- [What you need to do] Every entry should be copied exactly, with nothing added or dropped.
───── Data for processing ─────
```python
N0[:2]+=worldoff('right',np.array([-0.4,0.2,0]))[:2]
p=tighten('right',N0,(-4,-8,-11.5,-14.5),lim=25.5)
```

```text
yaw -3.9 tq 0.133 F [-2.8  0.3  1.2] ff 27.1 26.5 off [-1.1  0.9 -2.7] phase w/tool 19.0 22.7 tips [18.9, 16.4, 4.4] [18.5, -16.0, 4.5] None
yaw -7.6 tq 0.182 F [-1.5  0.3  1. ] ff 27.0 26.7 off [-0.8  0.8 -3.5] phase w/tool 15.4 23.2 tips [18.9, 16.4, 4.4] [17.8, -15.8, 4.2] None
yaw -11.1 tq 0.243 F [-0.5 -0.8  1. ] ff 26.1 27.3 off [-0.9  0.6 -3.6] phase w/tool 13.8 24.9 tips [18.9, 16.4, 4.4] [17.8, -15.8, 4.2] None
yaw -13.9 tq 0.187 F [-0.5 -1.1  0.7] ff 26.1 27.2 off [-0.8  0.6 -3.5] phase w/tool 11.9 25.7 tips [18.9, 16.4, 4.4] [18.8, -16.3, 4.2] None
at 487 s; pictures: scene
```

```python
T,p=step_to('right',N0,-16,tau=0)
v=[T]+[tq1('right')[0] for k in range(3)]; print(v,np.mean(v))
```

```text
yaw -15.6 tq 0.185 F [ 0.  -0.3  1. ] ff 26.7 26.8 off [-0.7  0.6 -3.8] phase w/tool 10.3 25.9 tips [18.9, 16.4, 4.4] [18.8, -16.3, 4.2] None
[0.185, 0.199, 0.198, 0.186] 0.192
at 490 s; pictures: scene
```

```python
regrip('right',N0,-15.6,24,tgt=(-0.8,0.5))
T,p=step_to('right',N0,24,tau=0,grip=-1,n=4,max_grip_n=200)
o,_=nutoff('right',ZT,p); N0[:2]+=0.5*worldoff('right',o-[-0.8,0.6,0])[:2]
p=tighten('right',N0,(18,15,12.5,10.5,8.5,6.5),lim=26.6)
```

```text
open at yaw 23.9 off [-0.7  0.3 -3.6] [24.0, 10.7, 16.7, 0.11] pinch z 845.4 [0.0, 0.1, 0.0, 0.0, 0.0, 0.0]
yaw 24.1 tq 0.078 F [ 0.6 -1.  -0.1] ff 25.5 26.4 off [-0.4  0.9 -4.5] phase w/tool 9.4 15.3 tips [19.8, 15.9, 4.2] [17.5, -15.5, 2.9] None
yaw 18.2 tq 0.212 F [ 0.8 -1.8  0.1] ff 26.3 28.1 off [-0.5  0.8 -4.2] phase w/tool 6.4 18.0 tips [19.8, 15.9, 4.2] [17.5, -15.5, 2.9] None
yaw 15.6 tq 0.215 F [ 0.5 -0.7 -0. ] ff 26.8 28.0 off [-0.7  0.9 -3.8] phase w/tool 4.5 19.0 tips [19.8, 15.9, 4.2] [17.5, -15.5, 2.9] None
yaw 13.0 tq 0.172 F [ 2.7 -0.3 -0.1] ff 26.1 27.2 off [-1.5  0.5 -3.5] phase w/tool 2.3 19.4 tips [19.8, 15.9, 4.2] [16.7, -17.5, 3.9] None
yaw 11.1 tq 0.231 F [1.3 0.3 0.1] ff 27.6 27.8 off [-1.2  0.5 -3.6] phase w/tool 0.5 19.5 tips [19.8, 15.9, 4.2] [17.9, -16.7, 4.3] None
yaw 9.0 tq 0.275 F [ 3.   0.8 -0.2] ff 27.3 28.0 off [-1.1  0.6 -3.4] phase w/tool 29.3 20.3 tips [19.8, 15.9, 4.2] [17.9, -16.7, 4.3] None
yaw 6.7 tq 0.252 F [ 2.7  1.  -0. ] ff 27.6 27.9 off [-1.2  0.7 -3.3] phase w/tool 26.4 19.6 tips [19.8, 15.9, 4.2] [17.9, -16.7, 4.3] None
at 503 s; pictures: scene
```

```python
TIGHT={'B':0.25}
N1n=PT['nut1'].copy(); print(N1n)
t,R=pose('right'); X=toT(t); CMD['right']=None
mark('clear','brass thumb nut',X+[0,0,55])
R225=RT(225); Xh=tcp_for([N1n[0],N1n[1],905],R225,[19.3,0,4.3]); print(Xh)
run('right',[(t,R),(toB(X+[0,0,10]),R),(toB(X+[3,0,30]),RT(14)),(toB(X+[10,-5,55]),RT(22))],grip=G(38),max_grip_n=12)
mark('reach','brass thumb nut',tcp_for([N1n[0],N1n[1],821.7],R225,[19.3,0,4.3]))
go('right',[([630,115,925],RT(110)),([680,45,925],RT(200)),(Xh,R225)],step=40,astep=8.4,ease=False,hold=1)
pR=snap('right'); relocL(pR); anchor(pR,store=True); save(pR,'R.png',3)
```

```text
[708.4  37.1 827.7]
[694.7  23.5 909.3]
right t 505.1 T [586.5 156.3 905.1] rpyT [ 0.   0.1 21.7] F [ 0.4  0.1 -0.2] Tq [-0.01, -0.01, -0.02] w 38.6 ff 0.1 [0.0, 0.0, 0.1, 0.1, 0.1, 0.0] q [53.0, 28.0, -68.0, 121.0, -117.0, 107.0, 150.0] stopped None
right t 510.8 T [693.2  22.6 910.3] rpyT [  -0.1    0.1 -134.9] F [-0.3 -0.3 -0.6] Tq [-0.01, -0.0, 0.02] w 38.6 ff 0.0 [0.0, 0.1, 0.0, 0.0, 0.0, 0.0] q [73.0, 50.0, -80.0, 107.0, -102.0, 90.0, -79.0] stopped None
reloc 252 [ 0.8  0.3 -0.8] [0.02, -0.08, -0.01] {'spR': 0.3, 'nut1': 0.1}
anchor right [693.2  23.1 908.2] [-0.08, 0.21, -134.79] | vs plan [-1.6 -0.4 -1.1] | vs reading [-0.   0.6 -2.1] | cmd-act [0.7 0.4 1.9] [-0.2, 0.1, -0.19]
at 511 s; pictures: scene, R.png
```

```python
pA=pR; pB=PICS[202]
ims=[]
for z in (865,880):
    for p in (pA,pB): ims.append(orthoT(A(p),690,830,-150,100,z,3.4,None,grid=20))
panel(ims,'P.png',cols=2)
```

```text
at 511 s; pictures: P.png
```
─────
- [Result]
```python
N0[:2]+=worldoff('right',np.array([-0.4,0.2,0]))[:2]
p=tighten('right',N0,(-4,-8,-11.5,-14.5),lim=25.5)
```

```text
yaw -3.9 tq 0.133 F [-2.8  0.3  1.2] ff 27.1 26.5 off [-1.1  0.9 -2.7] phase w/tool 19.0 22.7 tips [18.9, 16.4, 4.4] [18.5, -16.0, 4.5] None
yaw -7.6 tq 0.182 F [-1.5  0.3  1. ] ff 27.0 26.7 off [-0.8  0.8 -3.5] phase w/tool 15.4 23.2 tips [18.9, 16.4, 4.4] [17.8, -15.8, 4.2] None
yaw -11.1 tq 0.243 F [-0.5 -0.8  1. ] ff 26.1 27.3 off [-0.9  0.6 -3.6] phase w/tool 13.8 24.9 tips [18.9, 16.4, 4.4] [17.8, -15.8, 4.2] None
yaw -13.9 tq 0.187 F [-0.5 -1.1  0.7] ff 26.1 27.2 off [-0.8  0.6 -3.5] phase w/tool 11.9 25.7 tips [18.9, 16.4, 4.4] [18.8, -16.3, 4.2] None
at 487 s; pictures: scene
```

```python
T,p=step_to('right',N0,-16,tau=0)
v=[T]+[tq1('right')[0] for k in range(3)]; print(v,np.mean(v))
```

```text
yaw -15.6 tq 0.185 F [ 0.  -0.3  1. ] ff 26.7 26.8 off [-0.7  0.6 -3.8] phase w/tool 10.3 25.9 tips [18.9, 16.4, 4.4] [18.8, -16.3, 4.2] None
[0.185, 0.199, 0.198, 0.186] 0.192
at 490 s; pictures: scene
```

```python
regrip('right',N0,-15.6,24,tgt=(-0.8,0.5))
T,p=step_to('right',N0,24,tau=0,grip=-1,n=4,max_grip_n=200)
o,_=nutoff('right',ZT,p); N0[:2]+=0.5*worldoff('right',o-[-0.8,0.6,0])[:2]
p=tighten('right',N0,(18,15,12.5,10.5,8.5,6.5),lim=26.6)
```

```text
open at yaw 23.9 off [-0.7  0.3 -3.6] [24.0, 10.7, 16.7, 0.11] pinch z 845.4 [0.0, 0.1, 0.0, 0.0, 0.0, 0.0]
yaw 24.1 tq 0.078 F [ 0.6 -1.  -0.1] ff 25.5 26.4 off [-0.4  0.9 -4.5] phase w/tool 9.4 15.3 tips [19.8, 15.9, 4.2] [17.5, -15.5, 2.9] None
yaw 18.2 tq 0.212 F [ 0.8 -1.8  0.1] ff 26.3 28.1 off [-0.5  0.8 -4.2] phase w/tool 6.4 18.0 tips [19.8, 15.9, 4.2] [17.5, -15.5, 2.9] None
yaw 15.6 tq 0.215 F [ 0.5 -0.7 -0. ] ff 26.8 28.0 off [-0.7  0.9 -3.8] phase w/tool 4.5 19.0 tips [19.8, 15.9, 4.2] [17.5, -15.5, 2.9] None
yaw 13.0 tq 0.172 F [ 2.7 -0.3 -0.1] ff 26.1 27.2 off [-1.5  0.5 -3.5] phase w/tool 2.3 19.4 tips [19.8, 15.9, 4.2] [16.7, -17.5, 3.9] None
yaw 11.1 tq 0.231 F [1.3 0.3 0.1] ff 27.6 27.8 off [-1.2  0.5 -3.6] phase w/tool 0.5 19.5 tips [19.8, 15.9, 4.2] [17.9, -16.7, 4.3] None
yaw 9.0 tq 0.275 F [ 3.   0.8 -0.2] ff 27.3 28.0 off [-1.1  0.6 -3.4] phase w/tool 29.3 20.3 tips [19.8, 15.9, 4.2] [17.9, -16.7, 4.3] None
yaw 6.7 tq 0.252 F [ 2.7  1.  -0. ] ff 27.6 27.9 off [-1.2  0.7 -3.3] phase w/tool 26.4 19.6 tips [19.8, 15.9, 4.2] [17.9, -16.7, 4.3] None
at 503 s; pictures: scene
```

```python
TIGHT={'B':0.25}
N1n=PT['nut1'].copy(); print(N1n)
t,R=pose('right'); X=toT(t); CMD['right']=None
mark('clear','brass thumb nut',X+[0,0,55])
R225=RT(225); Xh=tcp_for([N1n[0],N1n[1],905],R225,[19.3,0,4.3]); print(Xh)
run('right',[(t,R),(toB(X+[0,0,10]),R),(toB(X+[3,0,30]),RT(14)),(toB(X+[10,-5,55]),RT(22))],grip=G(38),max_grip_n=12)
mark('reach','brass thumb nut',tcp_for([N1n[0],N1n[1],821.7],R225,[19.3,0,4.3]))
go('right',[([630,115,925],RT(110)),([680,45,925],RT(200)),(Xh,R225)],step=40,astep=8.4,ease=False,hold=1)
pR=snap('right'); relocL(pR); anchor(pR,store=True); save(pR,'R.png',3)
```

```text
[708.4  37.1 827.7]
[694.7  23.5 909.3]
right t 505.1 T [586.5 156.3 905.1] rpyT [ 0.   0.1 21.7] F [ 0.4  0.1 -0.2] Tq [-0.01, -0.01, -0.02] w 38.6 ff 0.1 [0.0, 0.0, 0.1, 0.1, 0.1, 0.0] q [53.0, 28.0, -68.0, 121.0, -117.0, 107.0, 150.0] stopped None
right t 510.8 T [693.2  22.6 910.3] rpyT [  -0.1    0.1 -134.9] F [-0.3 -0.3 -0.6] Tq [-0.01, -0.0, 0.02] w 38.6 ff 0.0 [0.0, 0.1, 0.0, 0.0, 0.0, 0.0] q [73.0, 50.0, -80.0, 107.0, -102.0, 90.0, -79.0] stopped None
reloc 252 [ 0.8  0.3 -0.8] [0.02, -0.08, -0.01] {'spR': 0.3, 'nut1': 0.1}
anchor right [693.2  23.1 908.2] [-0.08, 0.21, -134.79] | vs plan [-1.6 -0.4 -1.1] | vs reading [-0.   0.6 -2.1] | cmd-act [0.7 0.4 1.9] [-0.2, 0.1, -0.19]
at 511 s; pictures: scene, R.png
```

```python
pA=pR; pB=PICS[202]
ims=[]
for z in (865,880):
    for p in (pA,pB): ims.append(orthoT(A(p),690,830,-150,100,z,3.4,None,grid=20))
panel(ims,'P.png',cols=2)
```

```text
at 511 s; pictures: P.png
```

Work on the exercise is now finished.